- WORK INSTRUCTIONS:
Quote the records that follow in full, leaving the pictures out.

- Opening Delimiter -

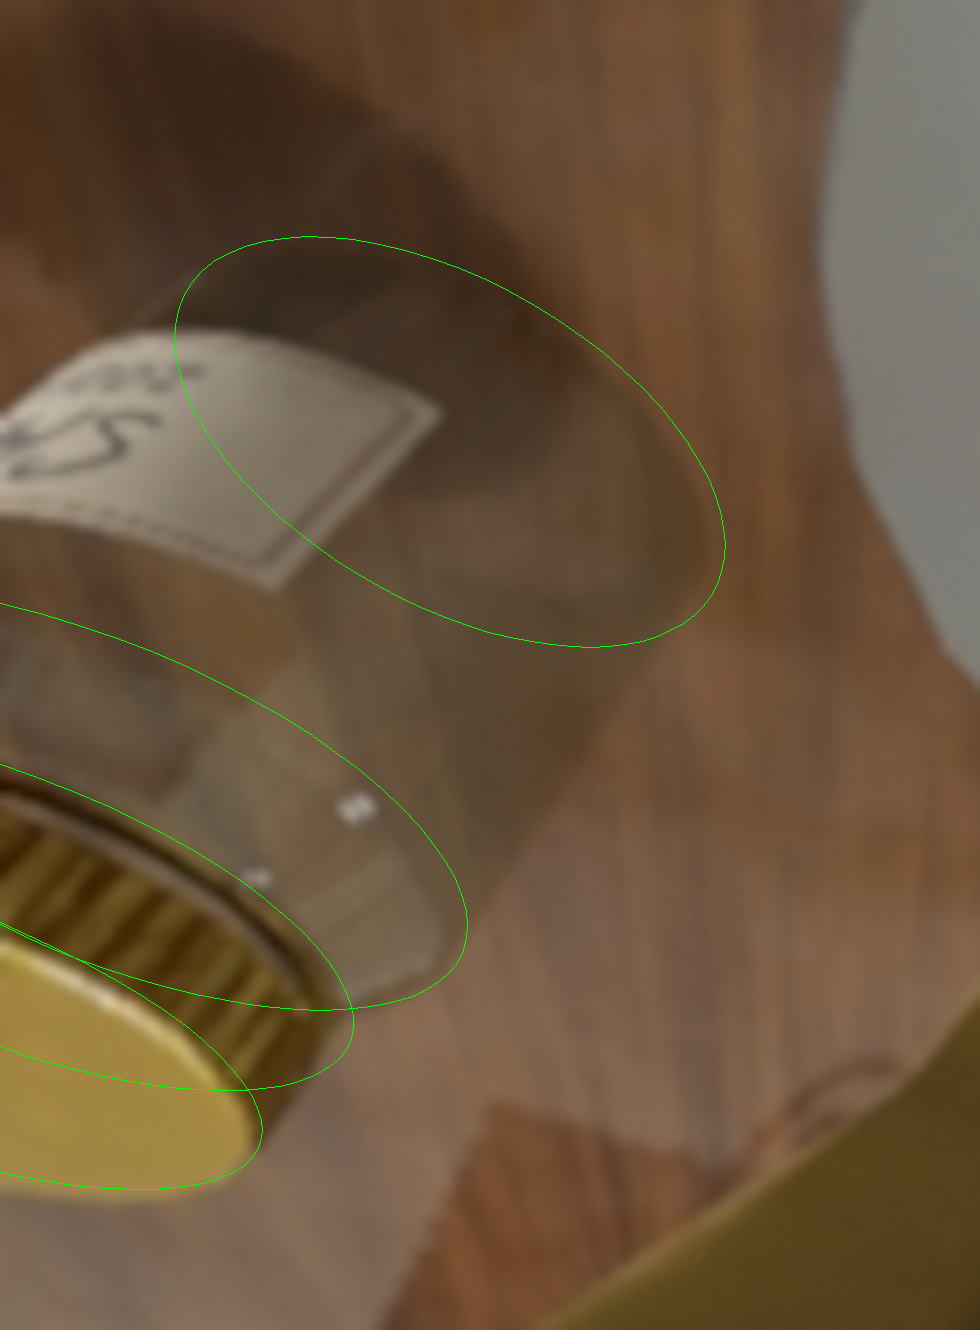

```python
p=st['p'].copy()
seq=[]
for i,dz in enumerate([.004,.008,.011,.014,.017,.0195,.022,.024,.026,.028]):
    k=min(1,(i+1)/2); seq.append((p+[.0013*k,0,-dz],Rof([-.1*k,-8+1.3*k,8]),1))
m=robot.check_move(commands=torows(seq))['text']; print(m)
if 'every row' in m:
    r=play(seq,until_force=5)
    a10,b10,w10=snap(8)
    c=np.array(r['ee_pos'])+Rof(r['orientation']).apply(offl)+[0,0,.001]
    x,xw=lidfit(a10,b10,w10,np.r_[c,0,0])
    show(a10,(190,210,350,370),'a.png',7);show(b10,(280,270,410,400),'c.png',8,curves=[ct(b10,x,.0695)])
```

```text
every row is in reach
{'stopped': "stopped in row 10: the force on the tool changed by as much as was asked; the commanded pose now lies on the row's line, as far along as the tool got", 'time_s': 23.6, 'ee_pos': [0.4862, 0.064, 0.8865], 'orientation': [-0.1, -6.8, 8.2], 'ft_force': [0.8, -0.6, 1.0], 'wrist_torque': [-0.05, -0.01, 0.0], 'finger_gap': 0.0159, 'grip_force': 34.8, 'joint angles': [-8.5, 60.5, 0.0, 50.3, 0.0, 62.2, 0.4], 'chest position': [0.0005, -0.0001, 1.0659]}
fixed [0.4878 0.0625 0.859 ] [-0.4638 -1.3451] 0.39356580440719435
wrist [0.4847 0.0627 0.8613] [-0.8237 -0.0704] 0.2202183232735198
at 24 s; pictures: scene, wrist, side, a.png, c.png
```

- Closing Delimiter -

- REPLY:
```python
p=st['p'].copy()
seq=[]
for i,dz in enumerate([.004,.008,.011,.014,.017,.0195,.022,.024,.026,.028]):
    k=min(1,(i+1)/2); seq.append((p+[.0013*k,0,-dz],Rof([-.1*k,-8+1.3*k,8]),1))
m=robot.check_move(commands=torows(seq))['text']; print(m)
if 'every row' in m:
    r=play(seq,until_force=5)
    a10,b10,w10=snap(8)
    c=np.array(r['ee_pos'])+Rof(r['orientation']).apply(offl)+[0,0,.001]
    x,xw=lidfit(a10,b10,w10,np.r_[c,0,0])
    show(a10,(190,210,350,370),'a.png',7);show(b10,(280,270,410,400),'c.png',8,curves=[ct(b10,x,.0695)])
```

```text
every row is in reach
{'stopped': "stopped in row 10: the force on the tool changed by as much as was asked; the commanded pose now lies on the row's line, as far along as the tool got", 'time_s': 23.6, 'ee_pos': [0.4862, 0.064, 0.8865], 'orientation': [-0.1, -6.8, 8.2], 'ft_force': [0.8, -0.6, 1.0], 'wrist_torque': [-0.05, -0.01, 0.0], 'finger_gap': 0.0159, 'grip_force': 34.8, 'joint angles': [-8.5, 60.5, 0.0, 50.3, 0.0, 62.2, 0.4], 'chest position': [0.0005, -0.0001, 1.0659]}
fixed [0.4878 0.0625 0.859 ] [-0.4638 -1.3451] 0.39356580440719435
wrist [0.4847 0.0627 0.8613] [-0.8237 -0.0704] 0.2202183232735198
at 24 s; pictures: scene, wrist, side, a.png, c.png
```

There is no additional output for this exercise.